Rudy also benefitted from earnings of stock in then growing companies. His investments included Standard Oil, Maytag, Montgomery Ward and Sears, among others. He benefitted by the industrialization of the nation in both farming and with stock, likely on the belief he could be left behind.
Rudy's Sun Prairie, WI Farm, 1937 air photo

The Hovel family mirrored the economic changes of the time. It moved as advancements were made in farming, whether equipment or breeding. We can see then, that from 1880 to 1915 and then to 1929 there was a great increase in what was able to accomplish in growth of livestock and likely income on the Hovel farm fist owned by Martin and then taken over by Rudy. Rudy undertook an additional purchase of land from his father near the home farm, first joint with his brother in 1917 whom he later bought out in 1922. Martin and Amelia would retire from farming and finish out their years at a house in Manly, IA, purchased from a family friend. The house would stay in the family for decades. After Amelia's wake, the candles were still burning when some temporary tenants moved in until later occupied by a member of the Joseph Hovell (Martin's brother, wo added an additional L) family.

My dad was in the professional class, breaking my direct line with farming, although my brother Mike carried on agriculture until his retirement from dairy farming. The family was congruent with the national activity. 

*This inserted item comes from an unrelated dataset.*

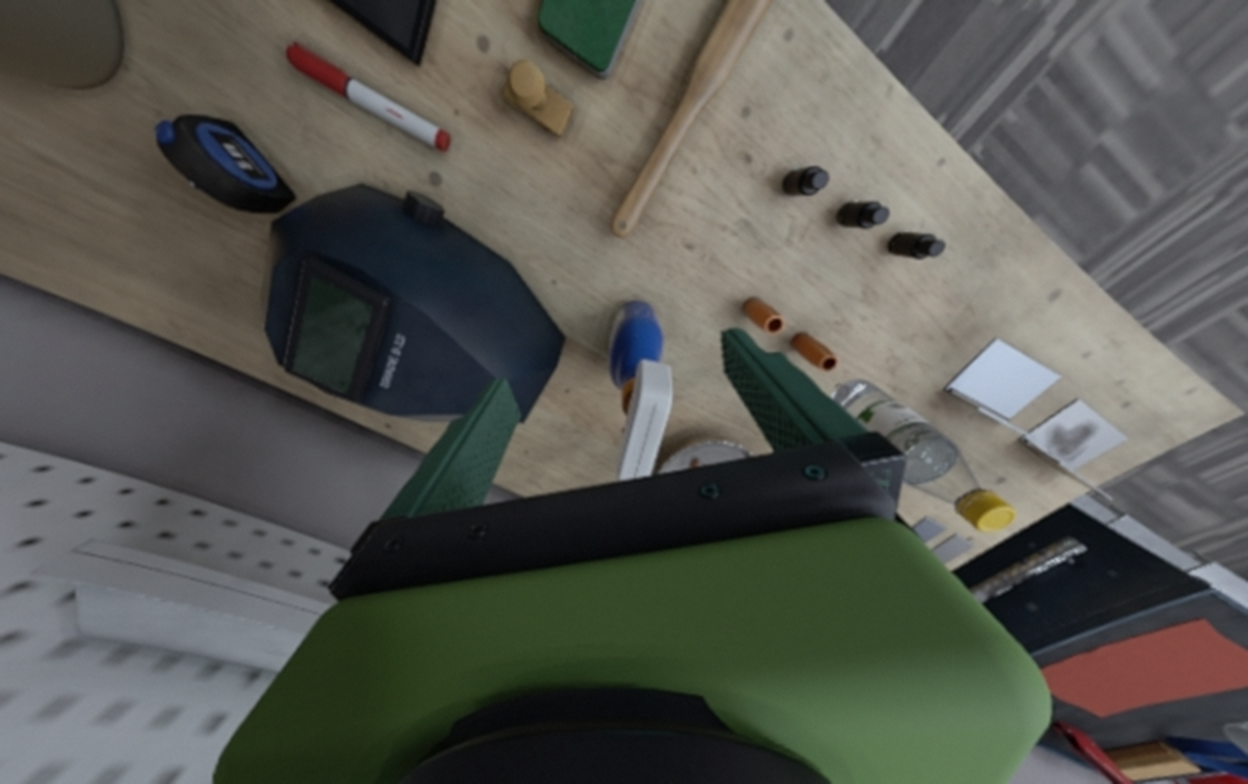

The next post will explore how the Hovel family congruence in immigration, followed by a third post about duties and obligations imposed and altered during their stay in the old world. Bohemia. It is a chapter of extreme toil of their work as peasants and serfs, with little advancement in techniques or methods of agriculture during most all of that time frame. The world is much different now than when my father was born 107 years ago, and in the world in which he grew up and served his country in WWII. The Hovel family, now seeing some of my dad's great grandchildren enter the workforce, has continued to follow the waves of history as we move into the second quarter of the 21st century.